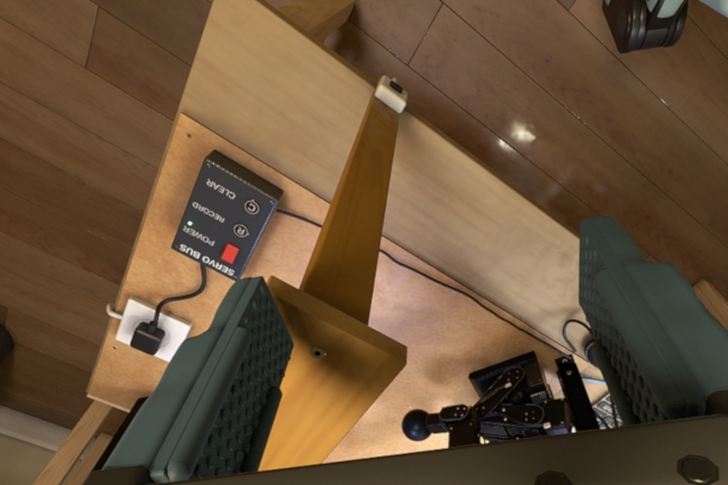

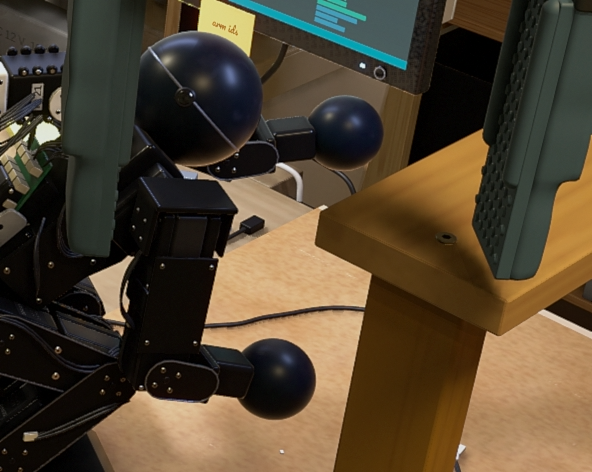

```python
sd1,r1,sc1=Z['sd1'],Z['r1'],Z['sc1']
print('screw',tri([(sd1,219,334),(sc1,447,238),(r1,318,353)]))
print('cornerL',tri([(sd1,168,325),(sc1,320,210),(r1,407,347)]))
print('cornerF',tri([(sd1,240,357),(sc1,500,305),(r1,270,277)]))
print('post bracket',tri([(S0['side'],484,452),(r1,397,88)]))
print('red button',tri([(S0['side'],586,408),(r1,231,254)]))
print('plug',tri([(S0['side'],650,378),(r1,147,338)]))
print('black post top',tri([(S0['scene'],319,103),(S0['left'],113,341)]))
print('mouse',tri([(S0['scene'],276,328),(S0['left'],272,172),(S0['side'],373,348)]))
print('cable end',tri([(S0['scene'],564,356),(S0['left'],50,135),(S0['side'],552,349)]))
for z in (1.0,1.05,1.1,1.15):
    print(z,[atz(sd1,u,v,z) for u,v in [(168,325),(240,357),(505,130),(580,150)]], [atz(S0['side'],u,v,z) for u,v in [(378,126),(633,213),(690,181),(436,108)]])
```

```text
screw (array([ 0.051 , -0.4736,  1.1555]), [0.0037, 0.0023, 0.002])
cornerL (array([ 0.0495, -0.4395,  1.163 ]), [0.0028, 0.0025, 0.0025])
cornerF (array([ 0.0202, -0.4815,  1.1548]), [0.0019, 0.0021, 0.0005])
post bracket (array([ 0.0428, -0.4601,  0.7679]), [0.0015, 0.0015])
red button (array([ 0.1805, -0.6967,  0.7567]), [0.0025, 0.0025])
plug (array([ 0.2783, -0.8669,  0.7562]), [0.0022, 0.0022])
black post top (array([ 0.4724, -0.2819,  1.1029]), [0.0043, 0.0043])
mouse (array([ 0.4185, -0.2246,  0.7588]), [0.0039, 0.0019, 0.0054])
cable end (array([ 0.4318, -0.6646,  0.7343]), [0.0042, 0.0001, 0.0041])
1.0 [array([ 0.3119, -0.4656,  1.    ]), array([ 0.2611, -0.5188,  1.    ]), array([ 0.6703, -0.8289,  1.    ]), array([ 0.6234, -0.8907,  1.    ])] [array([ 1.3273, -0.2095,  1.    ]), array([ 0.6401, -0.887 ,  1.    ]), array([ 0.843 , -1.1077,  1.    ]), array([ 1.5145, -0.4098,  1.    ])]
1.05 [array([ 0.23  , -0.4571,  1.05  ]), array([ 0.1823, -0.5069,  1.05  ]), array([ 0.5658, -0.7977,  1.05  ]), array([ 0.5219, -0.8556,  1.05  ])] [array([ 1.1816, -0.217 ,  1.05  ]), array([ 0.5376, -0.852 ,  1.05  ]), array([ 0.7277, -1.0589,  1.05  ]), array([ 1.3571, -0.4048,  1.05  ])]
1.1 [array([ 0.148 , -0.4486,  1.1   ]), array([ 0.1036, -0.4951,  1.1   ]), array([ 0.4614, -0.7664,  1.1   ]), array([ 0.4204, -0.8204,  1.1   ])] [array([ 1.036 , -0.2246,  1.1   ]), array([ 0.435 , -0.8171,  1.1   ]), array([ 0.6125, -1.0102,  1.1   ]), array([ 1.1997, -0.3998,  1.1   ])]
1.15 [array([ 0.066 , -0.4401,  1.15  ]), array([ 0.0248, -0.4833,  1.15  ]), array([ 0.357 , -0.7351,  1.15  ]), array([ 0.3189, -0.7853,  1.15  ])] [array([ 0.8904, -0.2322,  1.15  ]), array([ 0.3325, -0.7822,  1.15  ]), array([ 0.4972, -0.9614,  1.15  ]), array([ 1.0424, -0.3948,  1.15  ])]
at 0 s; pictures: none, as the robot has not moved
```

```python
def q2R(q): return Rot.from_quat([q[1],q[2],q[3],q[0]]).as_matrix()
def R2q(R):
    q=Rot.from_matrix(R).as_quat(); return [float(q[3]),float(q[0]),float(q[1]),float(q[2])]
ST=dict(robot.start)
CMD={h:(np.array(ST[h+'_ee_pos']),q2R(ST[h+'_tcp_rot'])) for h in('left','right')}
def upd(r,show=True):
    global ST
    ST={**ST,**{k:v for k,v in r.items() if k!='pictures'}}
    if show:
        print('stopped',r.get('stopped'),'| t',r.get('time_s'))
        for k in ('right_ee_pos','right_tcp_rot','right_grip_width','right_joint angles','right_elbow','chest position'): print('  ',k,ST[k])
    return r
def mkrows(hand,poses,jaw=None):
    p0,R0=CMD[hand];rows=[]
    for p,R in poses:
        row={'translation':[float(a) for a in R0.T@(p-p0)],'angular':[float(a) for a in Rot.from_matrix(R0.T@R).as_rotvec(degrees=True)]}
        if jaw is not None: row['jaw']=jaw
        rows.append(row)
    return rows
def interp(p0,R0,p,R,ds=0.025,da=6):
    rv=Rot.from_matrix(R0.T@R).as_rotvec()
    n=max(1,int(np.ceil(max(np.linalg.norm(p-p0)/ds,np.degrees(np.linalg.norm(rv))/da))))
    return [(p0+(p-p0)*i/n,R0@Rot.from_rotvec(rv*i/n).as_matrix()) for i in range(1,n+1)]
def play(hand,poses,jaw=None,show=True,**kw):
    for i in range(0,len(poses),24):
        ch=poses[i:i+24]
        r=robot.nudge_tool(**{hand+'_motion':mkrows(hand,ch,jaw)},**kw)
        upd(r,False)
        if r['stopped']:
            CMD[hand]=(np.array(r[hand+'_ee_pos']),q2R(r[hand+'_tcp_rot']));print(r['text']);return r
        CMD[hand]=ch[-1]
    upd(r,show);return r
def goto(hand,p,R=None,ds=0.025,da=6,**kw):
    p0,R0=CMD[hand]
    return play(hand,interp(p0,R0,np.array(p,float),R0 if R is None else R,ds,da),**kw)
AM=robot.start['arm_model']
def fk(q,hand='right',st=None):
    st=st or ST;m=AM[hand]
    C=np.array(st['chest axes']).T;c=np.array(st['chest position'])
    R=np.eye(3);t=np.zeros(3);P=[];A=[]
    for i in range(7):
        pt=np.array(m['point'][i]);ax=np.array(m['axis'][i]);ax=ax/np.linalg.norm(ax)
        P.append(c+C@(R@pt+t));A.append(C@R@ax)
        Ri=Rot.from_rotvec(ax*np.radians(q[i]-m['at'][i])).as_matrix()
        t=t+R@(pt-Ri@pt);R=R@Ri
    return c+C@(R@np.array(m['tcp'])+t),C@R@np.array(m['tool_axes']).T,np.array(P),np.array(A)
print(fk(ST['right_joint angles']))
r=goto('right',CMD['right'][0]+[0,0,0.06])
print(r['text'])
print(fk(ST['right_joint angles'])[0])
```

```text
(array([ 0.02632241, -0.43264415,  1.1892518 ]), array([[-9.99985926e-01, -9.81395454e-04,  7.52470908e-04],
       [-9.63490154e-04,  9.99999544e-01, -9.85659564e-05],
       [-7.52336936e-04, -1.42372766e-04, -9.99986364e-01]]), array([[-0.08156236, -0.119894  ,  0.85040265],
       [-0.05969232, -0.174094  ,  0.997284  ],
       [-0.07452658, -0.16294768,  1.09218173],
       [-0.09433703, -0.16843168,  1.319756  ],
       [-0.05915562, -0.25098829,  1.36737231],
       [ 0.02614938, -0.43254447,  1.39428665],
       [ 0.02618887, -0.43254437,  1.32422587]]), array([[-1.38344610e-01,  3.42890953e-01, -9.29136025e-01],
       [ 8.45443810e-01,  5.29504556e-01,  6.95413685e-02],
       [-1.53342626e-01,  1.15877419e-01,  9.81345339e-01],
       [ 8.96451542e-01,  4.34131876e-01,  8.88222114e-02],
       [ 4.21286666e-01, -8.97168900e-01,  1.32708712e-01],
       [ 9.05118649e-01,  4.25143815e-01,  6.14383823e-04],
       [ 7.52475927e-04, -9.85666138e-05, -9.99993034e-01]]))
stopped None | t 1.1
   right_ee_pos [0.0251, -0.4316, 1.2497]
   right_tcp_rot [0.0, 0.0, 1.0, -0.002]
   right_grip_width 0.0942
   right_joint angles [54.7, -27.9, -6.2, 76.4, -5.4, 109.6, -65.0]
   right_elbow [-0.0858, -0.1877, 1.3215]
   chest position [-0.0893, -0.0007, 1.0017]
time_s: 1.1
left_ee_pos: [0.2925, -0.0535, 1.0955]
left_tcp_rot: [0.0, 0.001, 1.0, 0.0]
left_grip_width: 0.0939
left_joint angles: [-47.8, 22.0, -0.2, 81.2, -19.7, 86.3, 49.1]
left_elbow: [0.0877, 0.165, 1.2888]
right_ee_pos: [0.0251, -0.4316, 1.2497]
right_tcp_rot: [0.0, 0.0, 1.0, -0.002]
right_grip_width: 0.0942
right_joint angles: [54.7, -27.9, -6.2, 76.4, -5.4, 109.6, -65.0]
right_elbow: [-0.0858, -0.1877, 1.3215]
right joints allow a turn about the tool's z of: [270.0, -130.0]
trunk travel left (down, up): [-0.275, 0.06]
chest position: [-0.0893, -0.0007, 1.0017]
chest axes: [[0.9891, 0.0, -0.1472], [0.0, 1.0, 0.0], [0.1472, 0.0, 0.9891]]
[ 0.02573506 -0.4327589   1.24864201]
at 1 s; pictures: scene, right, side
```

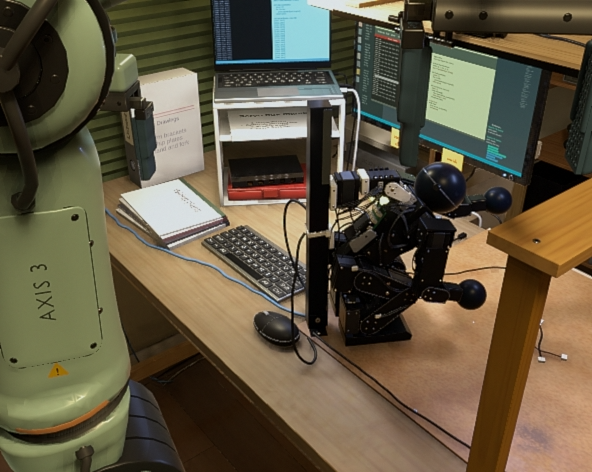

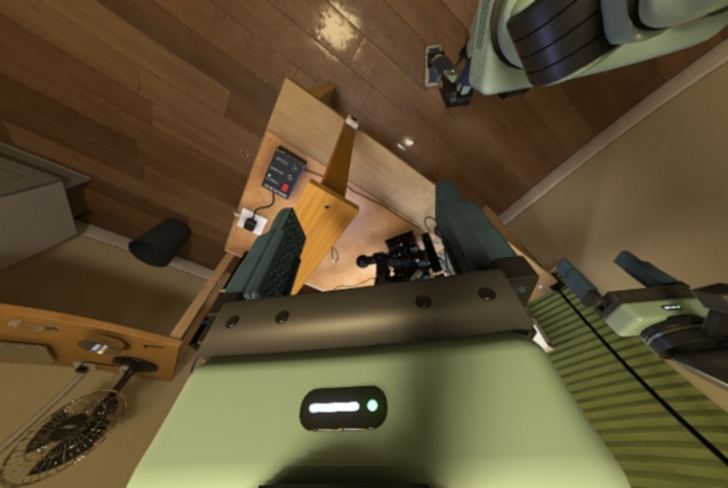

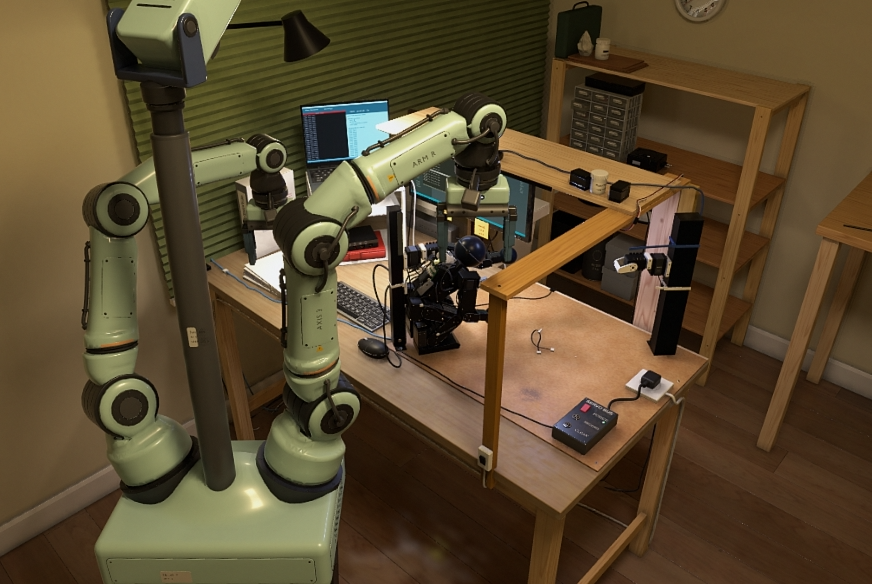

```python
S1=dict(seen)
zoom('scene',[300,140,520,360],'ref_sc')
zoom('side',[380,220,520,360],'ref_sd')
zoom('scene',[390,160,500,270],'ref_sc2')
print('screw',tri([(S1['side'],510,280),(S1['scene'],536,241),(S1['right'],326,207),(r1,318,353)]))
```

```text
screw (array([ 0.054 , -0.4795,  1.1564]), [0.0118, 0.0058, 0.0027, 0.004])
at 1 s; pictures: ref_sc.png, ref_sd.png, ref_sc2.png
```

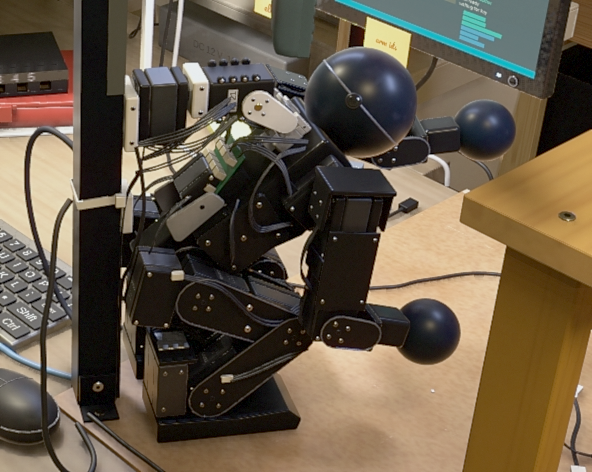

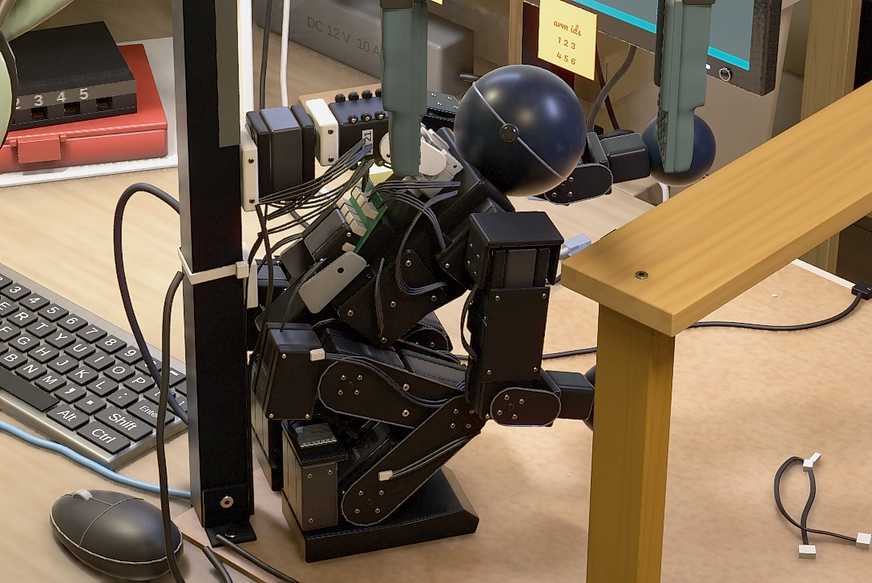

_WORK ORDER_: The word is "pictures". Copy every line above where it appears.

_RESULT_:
at 0 s; pictures: none, as the robot has not moved
    ST={**ST,**{k:v for k,v in r.items() if k!='pictures'}}
at 1 s; pictures: scene, right, side
at 1 s; pictures: ref_sc.png, ref_sd.png, ref_sc2.png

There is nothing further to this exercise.